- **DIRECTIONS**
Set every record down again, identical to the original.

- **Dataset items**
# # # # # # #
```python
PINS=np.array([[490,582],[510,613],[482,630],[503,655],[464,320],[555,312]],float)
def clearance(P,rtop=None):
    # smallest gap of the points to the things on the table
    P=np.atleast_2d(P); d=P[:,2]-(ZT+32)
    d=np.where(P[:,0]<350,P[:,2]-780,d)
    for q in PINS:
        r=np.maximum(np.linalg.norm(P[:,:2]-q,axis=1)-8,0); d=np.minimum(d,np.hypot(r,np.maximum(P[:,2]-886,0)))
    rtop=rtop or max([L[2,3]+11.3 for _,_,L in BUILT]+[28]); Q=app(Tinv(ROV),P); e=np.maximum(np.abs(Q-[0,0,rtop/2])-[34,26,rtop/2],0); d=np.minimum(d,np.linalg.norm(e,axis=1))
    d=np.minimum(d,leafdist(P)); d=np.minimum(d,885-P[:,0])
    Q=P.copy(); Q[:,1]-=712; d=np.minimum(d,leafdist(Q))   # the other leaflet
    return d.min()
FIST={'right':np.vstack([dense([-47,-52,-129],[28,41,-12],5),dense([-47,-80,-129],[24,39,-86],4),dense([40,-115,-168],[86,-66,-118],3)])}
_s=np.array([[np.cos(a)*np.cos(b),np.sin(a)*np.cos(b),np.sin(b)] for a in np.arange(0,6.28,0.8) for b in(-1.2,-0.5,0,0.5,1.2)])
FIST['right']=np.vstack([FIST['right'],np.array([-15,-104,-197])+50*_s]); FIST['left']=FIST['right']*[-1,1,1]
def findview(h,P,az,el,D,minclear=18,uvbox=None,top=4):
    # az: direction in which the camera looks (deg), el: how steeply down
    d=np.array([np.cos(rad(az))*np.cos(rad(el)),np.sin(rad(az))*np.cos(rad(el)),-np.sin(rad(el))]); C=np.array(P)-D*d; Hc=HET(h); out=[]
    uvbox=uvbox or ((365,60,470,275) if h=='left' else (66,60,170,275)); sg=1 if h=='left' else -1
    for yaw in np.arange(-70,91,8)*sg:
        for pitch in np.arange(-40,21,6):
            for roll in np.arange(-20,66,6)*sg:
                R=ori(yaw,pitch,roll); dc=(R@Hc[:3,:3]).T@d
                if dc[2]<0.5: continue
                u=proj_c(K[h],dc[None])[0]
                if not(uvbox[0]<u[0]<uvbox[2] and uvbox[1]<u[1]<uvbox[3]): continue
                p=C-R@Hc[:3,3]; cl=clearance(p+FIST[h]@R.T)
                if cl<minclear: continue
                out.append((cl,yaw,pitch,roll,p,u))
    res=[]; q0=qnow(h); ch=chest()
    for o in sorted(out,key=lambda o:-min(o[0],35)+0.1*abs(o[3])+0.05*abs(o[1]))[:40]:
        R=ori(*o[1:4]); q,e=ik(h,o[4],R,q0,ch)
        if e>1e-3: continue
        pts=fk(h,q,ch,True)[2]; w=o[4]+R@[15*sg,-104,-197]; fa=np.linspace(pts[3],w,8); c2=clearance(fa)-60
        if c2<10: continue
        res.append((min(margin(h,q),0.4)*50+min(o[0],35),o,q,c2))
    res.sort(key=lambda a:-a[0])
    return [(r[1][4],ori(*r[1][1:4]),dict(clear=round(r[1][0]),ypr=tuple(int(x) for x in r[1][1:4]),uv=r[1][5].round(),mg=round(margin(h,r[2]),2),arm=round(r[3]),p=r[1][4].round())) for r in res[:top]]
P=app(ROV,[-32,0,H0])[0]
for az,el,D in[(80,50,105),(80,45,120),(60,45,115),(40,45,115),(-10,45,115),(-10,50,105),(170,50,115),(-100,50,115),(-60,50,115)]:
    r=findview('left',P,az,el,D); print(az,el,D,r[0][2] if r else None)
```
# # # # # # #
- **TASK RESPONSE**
```python
PINS=np.array([[490,582],[510,613],[482,630],[503,655],[464,320],[555,312]],float)
def clearance(P,rtop=None):
    # smallest gap of the points to the things on the table
    P=np.atleast_2d(P); d=P[:,2]-(ZT+32)
    d=np.where(P[:,0]<350,P[:,2]-780,d)
    for q in PINS:
        r=np.maximum(np.linalg.norm(P[:,:2]-q,axis=1)-8,0); d=np.minimum(d,np.hypot(r,np.maximum(P[:,2]-886,0)))
    rtop=rtop or max([L[2,3]+11.3 for _,_,L in BUILT]+[28]); Q=app(Tinv(ROV),P); e=np.maximum(np.abs(Q-[0,0,rtop/2])-[34,26,rtop/2],0); d=np.minimum(d,np.linalg.norm(e,axis=1))
    d=np.minimum(d,leafdist(P)); d=np.minimum(d,885-P[:,0])
    Q=P.copy(); Q[:,1]-=712; d=np.minimum(d,leafdist(Q))   # the other leaflet
    return d.min()
FIST={'right':np.vstack([dense([-47,-52,-129],[28,41,-12],5),dense([-47,-80,-129],[24,39,-86],4),dense([40,-115,-168],[86,-66,-118],3)])}
_s=np.array([[np.cos(a)*np.cos(b),np.sin(a)*np.cos(b),np.sin(b)] for a in np.arange(0,6.28,0.8) for b in(-1.2,-0.5,0,0.5,1.2)])
FIST['right']=np.vstack([FIST['right'],np.array([-15,-104,-197])+50*_s]); FIST['left']=FIST['right']*[-1,1,1]
def findview(h,P,az,el,D,minclear=18,uvbox=None,top=4):
    # az: direction in which the camera looks (deg), el: how steeply down
    d=np.array([np.cos(rad(az))*np.cos(rad(el)),np.sin(rad(az))*np.cos(rad(el)),-np.sin(rad(el))]); C=np.array(P)-D*d; Hc=HET(h); out=[]
    uvbox=uvbox or ((365,60,470,275) if h=='left' else (66,60,170,275)); sg=1 if h=='left' else -1
    for yaw in np.arange(-70,91,8)*sg:
        for pitch in np.arange(-40,21,6):
            for roll in np.arange(-20,66,6)*sg:
                R=ori(yaw,pitch,roll); dc=(R@Hc[:3,:3]).T@d
                if dc[2]<0.5: continue
                u=proj_c(K[h],dc[None])[0]
                if not(uvbox[0]<u[0]<uvbox[2] and uvbox[1]<u[1]<uvbox[3]): continue
                p=C-R@Hc[:3,3]; cl=clearance(p+FIST[h]@R.T)
                if cl<minclear: continue
                out.append((cl,yaw,pitch,roll,p,u))
    res=[]; q0=qnow(h); ch=chest()
    for o in sorted(out,key=lambda o:-min(o[0],35)+0.1*abs(o[3])+0.05*abs(o[1]))[:40]:
        R=ori(*o[1:4]); q,e=ik(h,o[4],R,q0,ch)
        if e>1e-3: continue
        pts=fk(h,q,ch,True)[2]; w=o[4]+R@[15*sg,-104,-197]; fa=np.linspace(pts[3],w,8); c2=clearance(fa)-60
        if c2<10: continue
        res.append((min(margin(h,q),0.4)*50+min(o[0],35),o,q,c2))
    res.sort(key=lambda a:-a[0])
    return [(r[1][4],ori(*r[1][1:4]),dict(clear=round(r[1][0]),ypr=tuple(int(x) for x in r[1][1:4]),uv=r[1][5].round(),mg=round(margin(h,r[2]),2),arm=round(r[3]),p=r[1][4].round())) for r in res[:top]]
P=app(ROV,[-32,0,H0])[0]
for az,el,D in[(80,50,105),(80,45,120),(60,45,115),(40,45,115),(-10,45,115),(-10,50,105),(170,50,115),(-100,50,115),(-60,50,115)]:
    r=findview('left',P,az,el,D); print(az,el,D,r[0][2] if r else None)
```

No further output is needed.